EML 4930/5061 Analysis in M.E. II 04/29/14
Closed book Van Dommelen 3-5 pm

Show all reasoning and intermediate results leading to your answer, or credit will be lost. One book of mathematical tables, such as Schaum's Mathematical Handbook, may be used, as well as a calculator and one handwritten letter-size single formula sheet.
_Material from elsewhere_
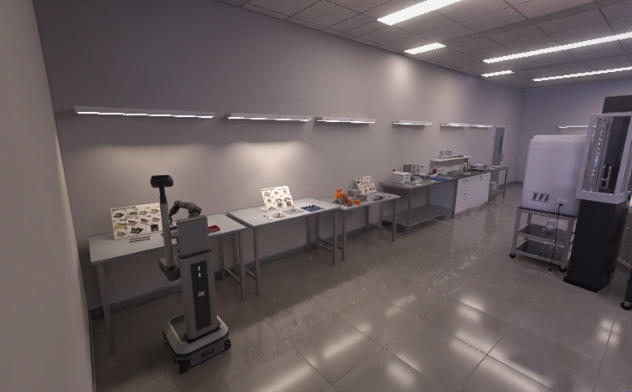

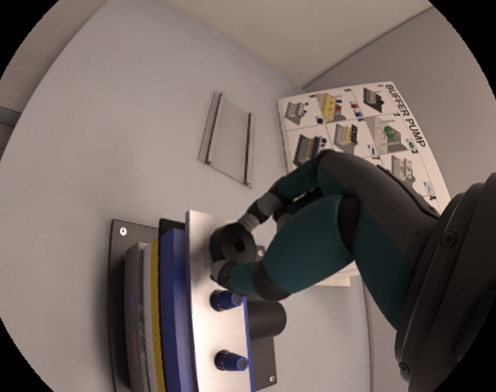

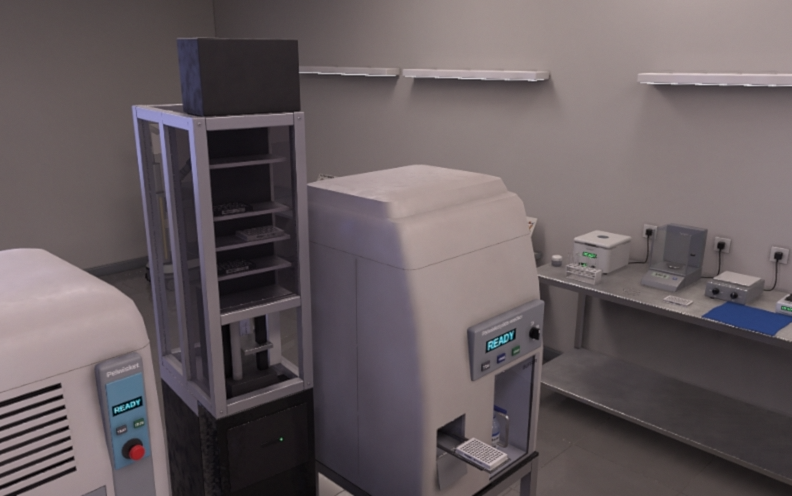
  1. (20%) Solve the following PDE and boundary condition for $u(x,y)$:

    \begin{displaymath}
\frac1y u_x + \frac1x u_y = 1 \qquad u(x,2)=\sin x
\end{displaymath}

    Clean up your answer!

    Draw the characteristics very neatly. Using your picture, explain where in the $x,y$-plane the derived solution can reasonably be assumed to apply, and where it is indeterminate or likely not to be correct.

    Solution.

  2. (20%) Use D’Alembert to find the pressure $u$ of the acoustics in a pipe,

    \begin{displaymath}
u_{tt} = a^2 u_{xx} \qquad a=2
\end{displaymath}

    with one end open and one end closed,

    \begin{displaymath}
u(0,t)=0 \qquad u_x(1,t)=0
\end{displaymath}

    triggered by

    \begin{displaymath}
u(x,0)=e^x \qquad u_t(x,0)=\sin({\textstyle\frac{1}{2}}\pi x)
\end{displaymath}

    Evaluate the exact solution $u(0.1,4.1)$. Make sure to explicitly list the value of each term in the expression for it. Exact value only, fully simplified. Graphs must be very neat.

    Solution.

  3. (20%) Use the Laplace transform method to solve the following linearized convection-diffusion problem in a semi-infinite pipe, in which the flow velocity at one end of the pipe is given:

    \begin{displaymath}
u_t + 2 u_x = u_{xx} \quad u(x,0) = 0 \quad u(0,t) = f(t)
\end{displaymath}

    Clean up completely.

    Use only the attached Laplace transform tables unless stated otherwise. List the items in the tables used. No convolution unless it is unavoidable.

    Solution.

  4. (40%) Use separation of variables to solve the following problem for acoustics in a pipe,

    \begin{displaymath}
u_{tt} = a^2 u_{xx} \qquad a=2
\end{displaymath}

    driven by a varying external pressure at the open end,

    \begin{displaymath}
u(0,t)= t -{\textstyle\frac{1}{6}} t^3 \qquad u_x(1,t)=0
\end{displaymath}

    given the initial conditions

    \begin{displaymath}
u(x,0)= 0 \qquad u_t(x,0) = 2
\end{displaymath}

    Show all reasoning. Show exactly what problem you are solving using separation of variables.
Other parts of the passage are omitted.